Jeff Rubin, former chief economist of CIBC World Markets | © RTO Insider

But Rubin said Canada — with the third-largest oil reserves and fifth-largest natural gas reserves in the world — has failed to maximize its resources.

“Prime Minister Carney often refers to Canada as an energy superpower. … But what Prime Minister Carney does not seem to recognize is it takes more than natural endowments to be an energy superpower,” he said. “Real energy superpowers like the United States and Russia do whatever is necessary to get the energy out of the ground and get it to markets that value it the most.

“While Canada’s geology has bestowed upon it considerable resources, the country has consistently lacked the political will to develop. That is why Canada’s oil production is less than half of Russia and Saudi Arabia and a third of America, and what Canada does produce is way below prices that other oil exporters get for their product.”

Alberta Tie Line, Secession Vote

De Silva said that in addition to considering dairy, poultry, eggs, automobiles and lumber trade, U.S. negotiators may also seek to resolve a dispute over the Montana-Alberta Tie Line.

Stephen Lecce, Ontario minister of Energy and Mines | © RTO Insider 

In 2024, Berkshire Hathaway Energy (BHE) Canada, owner of the intertie, filed a complaint with the Alberta Utilities Commission alleging that the Alberta Electric System Operator’s restriction of imports was discriminatory and jeopardizing renewable power investment in Montana. U.S. Trade Representative Jamieson Greer raised the issue with the Senate Finance Committee during a presentation on CUSMA in December.

Alberta has denied discriminating against the U.S., saying it is merely managing grid congestion and protecting reliability. It says BHE’s complaint is an effort to increase its earnings from the merchant intertie facility.

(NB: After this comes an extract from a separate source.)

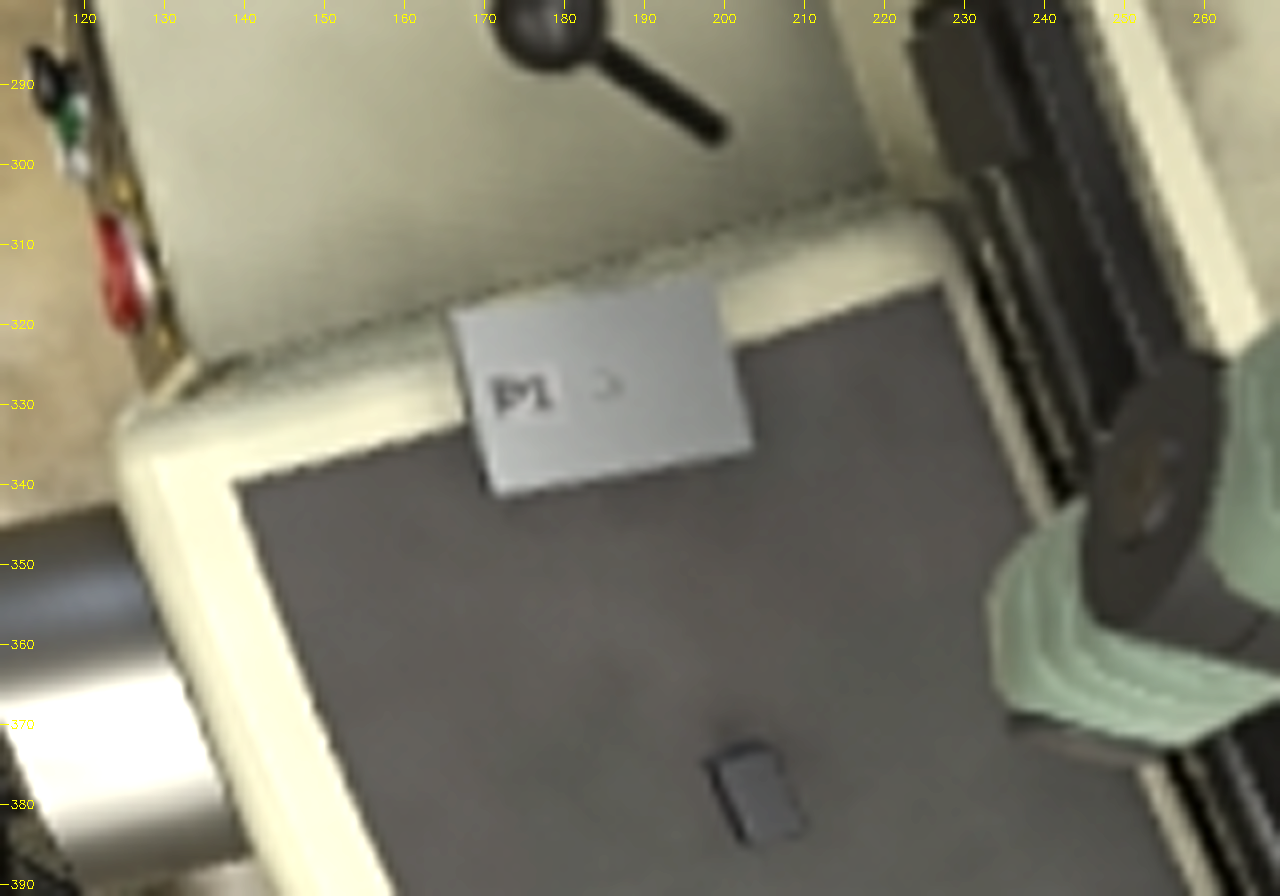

De Silva noted that Montana Gov. Greg Gianforte (R)  is a close ally of Trump. “Given that, I think the potential is that it rises higher on the list of irritants than something of this magnitude normally would,” she said.

Rubin said he expects Trump to attempt to influence an October referendum on whether Alberta should leave Canada. “I’m sure he’s prepared to offer Alberta statehood and throw in the Keystone XL pipeline as a sweetener,” Rubin said.

Benefits of Gridlock

Democrats could seek to restrain Trump if they win back at least one house of Congress in this year’s midterm elections, De Silva said.

“It’s actually an advantage for Canada to see that power be split,” she said. “So, it will become more dysfunctional for Americans … but in a way, that gridlock — dragging the puck — might be beneficial at this point in time.”

The long-term fate of U.S.-Canada relations will depend on who succeeds Trump as president, she said.

“The studies will show you that when you break trust, it takes at least twice as long to build it back than it did the first time,” she said. “We don’t have to like the Americans, but we’re going to be neighbors forever.”

‘Island of Stability’

Stephen Lecce, Ontario’s minister of Energy and Mines, highlighted Canadian leaders’ cooperative response to U.S. pressures, saying he wants Carney to succeed even though they are in different parties.

“This country is an island of stability in a sea of chaos,” Lecce said. “We’re working with the federal government in good faith on these matters, because in this moment, frankly, we’re on the same team. … You don’t hear [that] when I’m traveling the world. I will tell you, many of these subnational and national governments of different parties, they’re not on the same page. … That’s a Canadian value and something I’m proud of.”